REV. CHARLES K. GILBERT: I feel that whatever I may have to say on this subject must sound very superficial after the two splendid papers which we have heard. I wish I could feel myself as well qualified to speak on this subject as these two who have preceded me. It may be that my right to speak at all will be questioned because I am frank to confess that I have not seen all the sex plays in New York; and I confess I have not very much desire to do so. I have seen some of them; I have read some of the books upon which some of them are based, and I have followed with considerable care the newspaper criticisms and I have talked very carefully with a great many people who have seen these plays -people of various types of mind, and I have learned enough to convince me that so far as the interests for which this Society stands-interests which seek the development and promotion of sex education--the stage today has absolutely no value. On the contrary, I think it is at present a positive menace so far as those higher interests of the movement for sex education are concerned.

Now having made that confession of my belief I wish to qualify it. I honestly believe that "Damaged Goods" did accomplish something which was worth while when it was first produced, under the particular auspices under which it was produced. I know of parents who took their sons and their daughters to see that play, and who imparted to their children through that play a lesson which they, themselves, lacked equipment or courage to impart. But the conditions have changed; and I believe that today we must class "Damaged Goods" with the numerous other stage productions which are, by reason of the remarkable twist in popular sentiment which has so recently taken place, a positive menace to any sane attempt to enlighten in matters of sex.

We don't need to be told that sex plays have "caught on." They are exceedingly popular. That, I take it, is why we have so many of them. We cannot hold that our theatrical managers are impelled by any very geunine desire to uplift the morals of the community in exploiting these sex plays. They are capitalizing

a popular interest in sex problems for the tremendous profit involved.

All of you have seen, I am sure, what the newspapers have had

to say about "The House of Bondage," and the recent action of the police in prohibiting its production. Some of you perhaps may have read the book and know what the play is like. After the police had raided the play, the managers of some of the downtown theatres at once bestirred themselves to secure the right to produce it. The police had suddenly made it "popular." Nevertheless, I believe that this Society at this meeting would make no mistake if it could devise some way to commend the action of Commissioner Newburger and Magistrate McAdoo with reference to that particular play. They deserve the commendation which might well come from this Society.
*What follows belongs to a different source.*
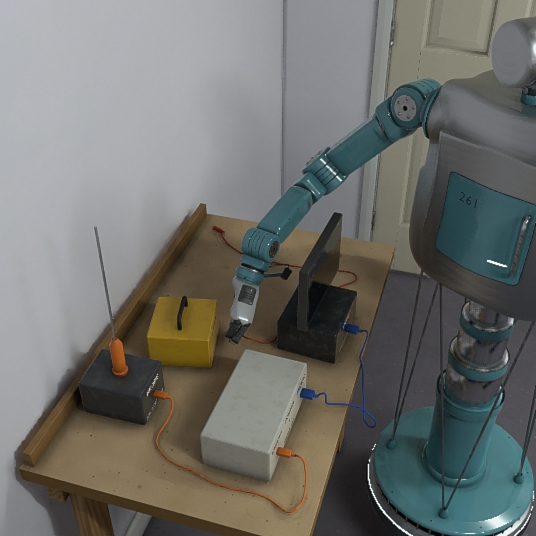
One is moved to ask, what is the motive which has inspired the theatrical managers to put on all these sex plays with which we are being deluged today? Is it any honest desire to contribute to what we call "sex education"? Are they really trying to improve the morals of the community? And why, again, are these places being thronged with people anxious to pay the price of admission? Do they go there for the sake of acquiring some more accurate knowledge which shall equip them for the duties and responsibility of life; do they go to acquaint themselves with the sweetness and sacredness and purity of those things which we associate with sex? And as for the innocent and the ignorant, as one of the speakers who preceded me has so admirably pointed out-would you take them to these portrayals of the life of dives and brothels, to acquaint them with those things which they need to know in order to live properly the life that is set before them? Are these, indeed, the kind of things that we wish to set before the innocent and ignorant young man and woman of our day? Is it by a display of all that is rotten and loathsome that you are going to inspire in youth a reverence and regard for purity?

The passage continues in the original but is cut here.